HOW DO YOU DEFINE COMMUNITY?
  • LOCAL INSTITUTION: Your community is a definable group of people connected by place. You can probably name several of them. Many of them can name each other. You run into each other in and beyond the institution. It's reasonable to focus your marketing and programming on participation onsite at your institution or at sites within your city. Your community lives nearby. Of course they can participate here. 
  • DESTINATION INSTITUTION: If your visitors come from all over the world instead of from down the street, defining community strictly by place doesn't work. You can't define your primary community as the people of Manhattan if 75% of your visitors are from other cities. For huge institutions, it's more appropriate to define community by identity or affinity instead of by geography. Think Etsy, Sierra Club, Mormon Church. Each of these institutions engages a community of like-minded individuals spread around the globe. Engagement for a distributed community can't happen solely or even primarily onsite.

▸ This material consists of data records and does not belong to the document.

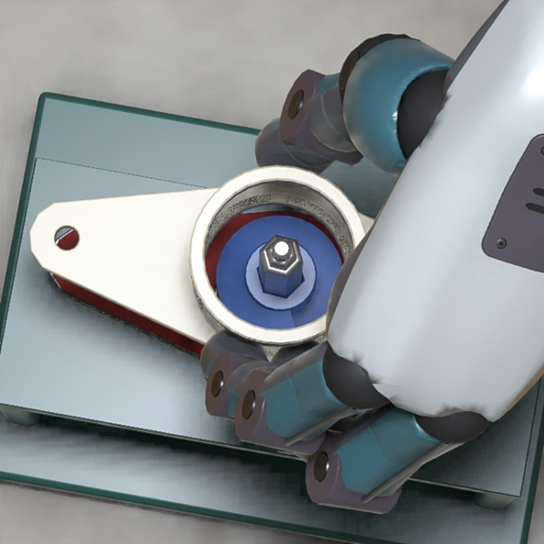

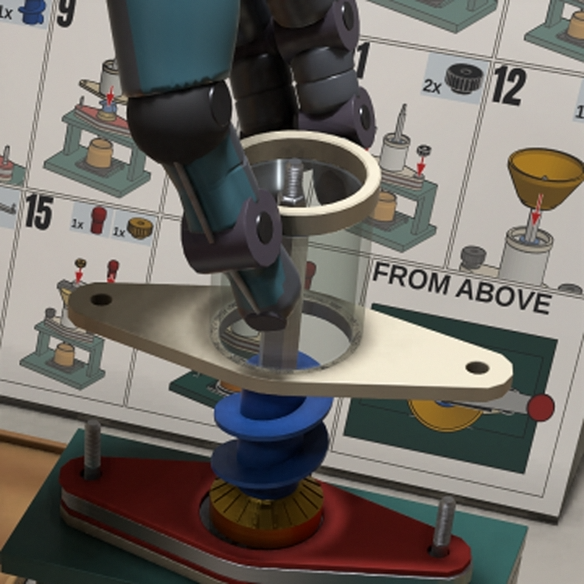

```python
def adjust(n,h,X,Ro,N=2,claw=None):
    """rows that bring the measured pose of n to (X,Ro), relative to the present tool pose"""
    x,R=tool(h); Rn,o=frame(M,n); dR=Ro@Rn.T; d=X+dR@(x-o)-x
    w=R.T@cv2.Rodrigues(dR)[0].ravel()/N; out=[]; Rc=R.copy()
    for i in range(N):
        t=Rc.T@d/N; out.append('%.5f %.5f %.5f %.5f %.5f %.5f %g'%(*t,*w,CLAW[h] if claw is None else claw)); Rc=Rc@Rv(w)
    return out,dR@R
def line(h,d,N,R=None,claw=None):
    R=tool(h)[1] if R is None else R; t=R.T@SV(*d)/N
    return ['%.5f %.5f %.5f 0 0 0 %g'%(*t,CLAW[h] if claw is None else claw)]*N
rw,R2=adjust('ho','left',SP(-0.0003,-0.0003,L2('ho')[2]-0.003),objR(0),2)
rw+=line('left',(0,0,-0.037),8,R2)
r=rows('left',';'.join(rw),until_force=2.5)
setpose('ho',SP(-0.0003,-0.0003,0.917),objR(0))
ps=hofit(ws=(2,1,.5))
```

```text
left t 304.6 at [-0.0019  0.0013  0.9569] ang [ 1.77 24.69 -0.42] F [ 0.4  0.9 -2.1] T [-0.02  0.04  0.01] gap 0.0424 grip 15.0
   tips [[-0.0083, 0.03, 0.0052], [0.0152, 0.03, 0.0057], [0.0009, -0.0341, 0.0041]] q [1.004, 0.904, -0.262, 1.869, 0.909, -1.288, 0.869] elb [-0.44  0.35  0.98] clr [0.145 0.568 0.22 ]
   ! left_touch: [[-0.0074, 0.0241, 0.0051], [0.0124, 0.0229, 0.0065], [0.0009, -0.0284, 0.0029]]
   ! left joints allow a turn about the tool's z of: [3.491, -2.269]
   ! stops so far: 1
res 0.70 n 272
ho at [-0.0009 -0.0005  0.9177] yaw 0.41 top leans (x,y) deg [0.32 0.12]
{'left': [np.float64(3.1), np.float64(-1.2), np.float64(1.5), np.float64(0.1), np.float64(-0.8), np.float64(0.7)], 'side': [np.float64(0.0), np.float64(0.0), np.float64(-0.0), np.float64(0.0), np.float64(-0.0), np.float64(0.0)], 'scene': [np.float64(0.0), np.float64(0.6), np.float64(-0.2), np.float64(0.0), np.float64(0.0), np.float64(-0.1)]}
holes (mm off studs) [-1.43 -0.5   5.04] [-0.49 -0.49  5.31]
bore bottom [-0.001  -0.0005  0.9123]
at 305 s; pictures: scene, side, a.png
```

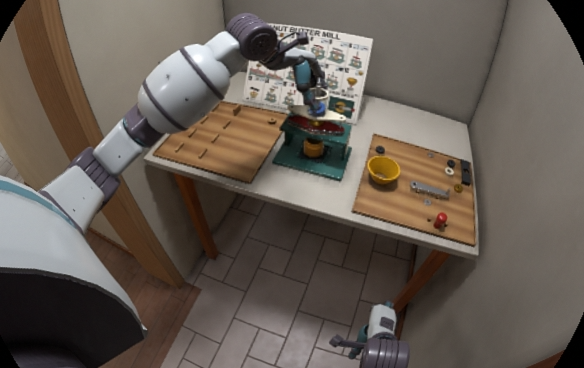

It requires a lot more distributed online engagement to complement onsite engagement. 
HOW DO YOU INVITE INDIVIDUALS TO PARTICIPATE?
  • LOCAL: If your visitors can come in often, you can build relationships with people over time. They can attend first as audience members or spectators, checking out the space and getting comfortable. As you get to know visitors, you can learn more about their talents and interests. You can invite them into opportunities that build on their strengths. You can invest in building relationships on your site and theirs. Participation can be onsite only, or onsite and online. It's OK to expect people to come back to keep going deeper, and it's manageable for you to go to their sites, too. 
  • DESTINATION: If visitors come once a year or once a decade, the stakes are higher on the first encounter. Onsite participation has to be welcoming to first-timers, and it should catalyze opportunities for deeper engagement offsite. That means offering clear, visible, appealing participatory experiences that enhance the destination experience. And then it means creating some kind of digital link--via email, social media, photos--that encourages people to continue building relationships when they are back home. 
HOW DO YOU BUILD COMMUNITY THROUGH PARTICIPATION?  
  • LOCAL: One of the hazards of small and local institutions is the potential for insularity. Some organizations invite a certain number of locals into the club and then close the door. If you want to build community, you have to balance the tribal desire to bond with buddies with the collective opportunity to bridge with strangers. Strong local organizations build alliances across sectors, cultures, and neighborhoods. They link people together across differences. This can happen through committees, summits, or long-term projects in which a group puts on a show builds something together. The local scale makes it possible for individuals in the group to make commitments to the institution and to each other. 
  • DESTINATION: Frankly, I think building community is difficult for large destination institutions to execute. Visitors to these institutions are often so focused on their own bonded group experience--my family vacation, our special date at the opera--that they are uninterested in strangers. Worse, since many of these institutions are crowded, visitors see strangers as annoying obstacles instead of potential friends and community members. However, destination institutions can build community through participation in at least two ways. First, through large crowd events (think political rally or pro sports game), where numbers work for you to build a sense of shared identity. Second, online, where participants from around the world can commit to long-term projects and relationships. 
I'll be honest: I prefer to work on the local level rather than in a big institution. I love tackling the challenges of building a more connected community in our county through art and history. I love sharing stories of our work--in part because I believe small institutions deserve more credit for their unique contributions to our field. But do I think local institutions are better than destination institutions? No. I appreciate the big guys too. Especially the ones developing ways for community participation to shine in their environments.

How do you see community participation thriving in large/destination institutions?